Kings Canyon is the highest of the high country in California’s stunning Sierra Nevada mountain range, crowned by Mount Whitney at 14,495 feet. Believe it or not, John Muir actually considered Kings Canyon more beautiful even than Yosemite Valley — a point that can fairly be debated, with both sides justified in claiming to be right. Because Kings Canyon (with its sister Sequoia National Park) is adjacent to the southern agricultural fields of the Central Valley of California, the ethnic diversity of its visitors today is uniquely high.

Joel Reynolds jumping from The Rock with daughter Eleanor in foreground (Photo courtesy Joel Reynolds)

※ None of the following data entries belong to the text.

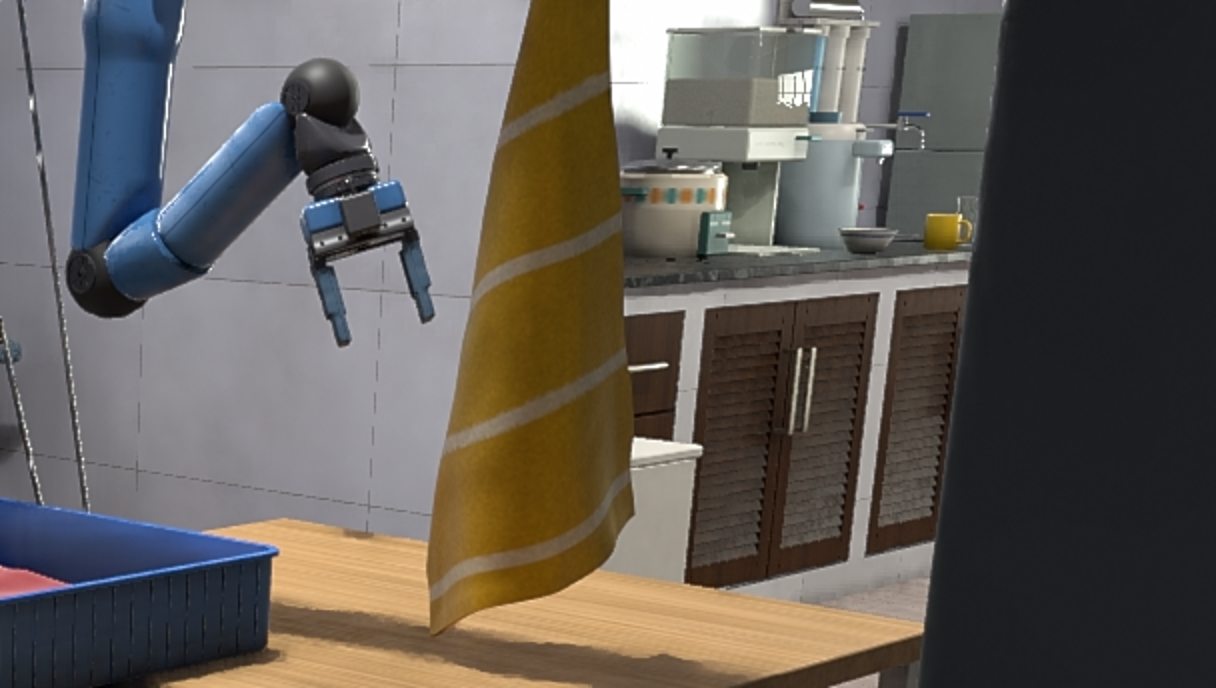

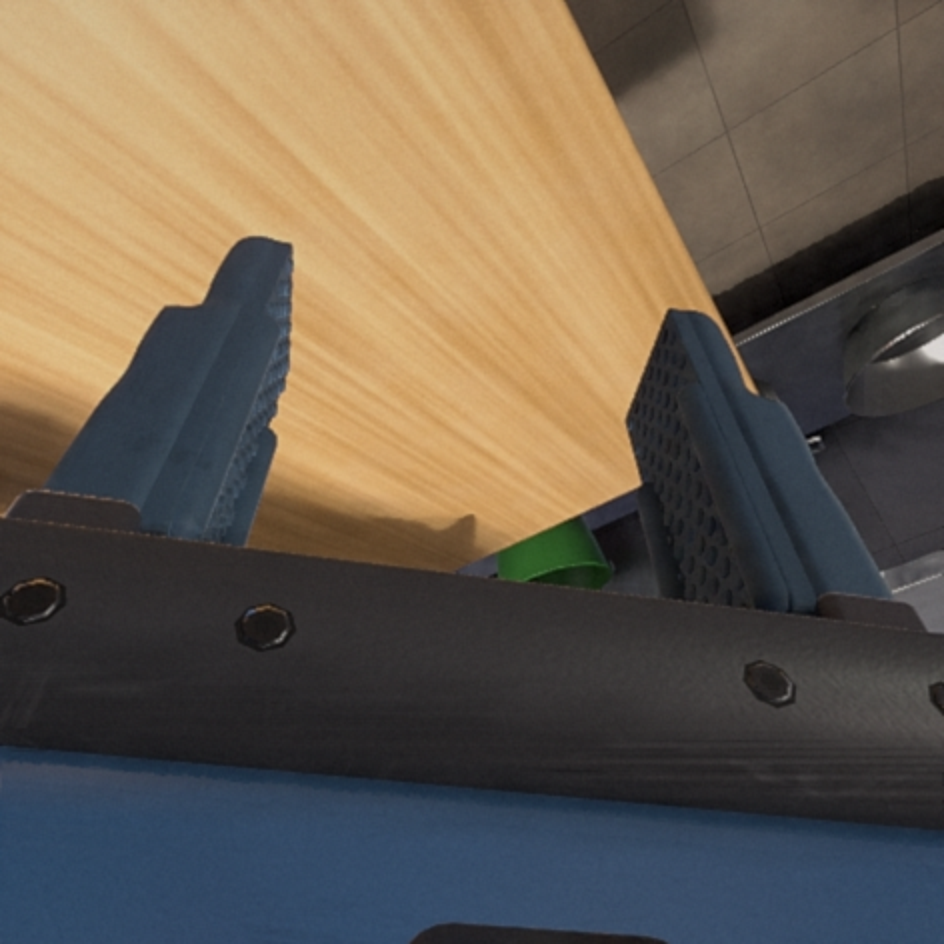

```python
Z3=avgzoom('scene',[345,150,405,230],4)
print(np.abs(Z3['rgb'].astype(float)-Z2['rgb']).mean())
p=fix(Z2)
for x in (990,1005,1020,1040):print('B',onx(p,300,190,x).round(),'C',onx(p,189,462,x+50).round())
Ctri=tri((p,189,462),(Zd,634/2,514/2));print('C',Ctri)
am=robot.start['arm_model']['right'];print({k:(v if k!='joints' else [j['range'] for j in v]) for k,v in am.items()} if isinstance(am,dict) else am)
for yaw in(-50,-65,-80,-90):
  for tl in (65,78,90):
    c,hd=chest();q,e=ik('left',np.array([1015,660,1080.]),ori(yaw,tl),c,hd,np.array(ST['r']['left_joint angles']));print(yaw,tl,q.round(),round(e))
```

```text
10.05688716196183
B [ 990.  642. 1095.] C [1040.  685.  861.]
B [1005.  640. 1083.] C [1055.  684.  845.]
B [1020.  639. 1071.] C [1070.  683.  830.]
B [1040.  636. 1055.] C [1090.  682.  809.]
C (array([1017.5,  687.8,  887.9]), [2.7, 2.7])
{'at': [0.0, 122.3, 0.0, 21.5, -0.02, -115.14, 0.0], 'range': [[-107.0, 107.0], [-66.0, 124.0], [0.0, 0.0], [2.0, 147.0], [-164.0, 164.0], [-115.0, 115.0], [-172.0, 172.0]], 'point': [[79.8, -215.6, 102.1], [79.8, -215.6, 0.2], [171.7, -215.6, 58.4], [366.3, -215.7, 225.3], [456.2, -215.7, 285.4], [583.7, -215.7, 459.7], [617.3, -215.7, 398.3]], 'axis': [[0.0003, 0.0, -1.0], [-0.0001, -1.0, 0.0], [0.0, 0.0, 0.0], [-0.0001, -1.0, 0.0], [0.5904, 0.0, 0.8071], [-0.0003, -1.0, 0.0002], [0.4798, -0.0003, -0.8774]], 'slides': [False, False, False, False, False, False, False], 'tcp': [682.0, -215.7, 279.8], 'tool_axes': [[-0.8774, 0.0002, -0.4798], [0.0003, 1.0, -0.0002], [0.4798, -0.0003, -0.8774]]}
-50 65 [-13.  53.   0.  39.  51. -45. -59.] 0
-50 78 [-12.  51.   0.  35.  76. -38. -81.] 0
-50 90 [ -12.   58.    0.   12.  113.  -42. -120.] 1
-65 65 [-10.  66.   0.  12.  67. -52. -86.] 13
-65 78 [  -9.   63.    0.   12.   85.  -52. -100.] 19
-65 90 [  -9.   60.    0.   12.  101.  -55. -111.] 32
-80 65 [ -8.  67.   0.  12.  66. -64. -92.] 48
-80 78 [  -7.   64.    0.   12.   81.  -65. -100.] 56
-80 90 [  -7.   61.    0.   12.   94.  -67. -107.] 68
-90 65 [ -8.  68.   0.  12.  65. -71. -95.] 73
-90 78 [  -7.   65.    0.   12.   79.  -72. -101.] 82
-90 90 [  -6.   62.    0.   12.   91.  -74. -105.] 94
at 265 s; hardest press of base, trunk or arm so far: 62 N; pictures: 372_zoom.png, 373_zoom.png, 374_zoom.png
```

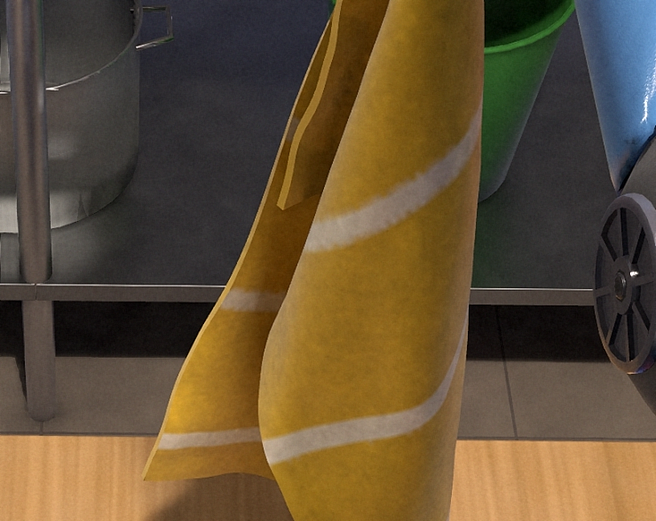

I grew up hiking in Kings Canyon and have continued to do so with my own kids throughout their childhood. There is no more significant natural point of reference in their lives than Muir Rock — a location at the far eastern end of Highway 180, an hour’s drive into the heart of Kings Canyon from its western entrance, on the rushing, pristine, and ice-cold south fork of the Kings River. Once a favorite teaching destination for Muir, the massive boulder sits at the base of a granite face that rises hundreds of feet out of the river. Today, for those who have the nerve, Muir Rock is the site of a 15-foot jump into one of the most beautiful swimming holes anywhere.

After avoiding the edge for years, my kids learned to love that jump — first while holding my hand and then, throwing caution to the wind, on their own, over and over again. “The Rock” has become an essential destination for our family, a positive marker in our collective experience of nature, and just one more reason to love our national parks.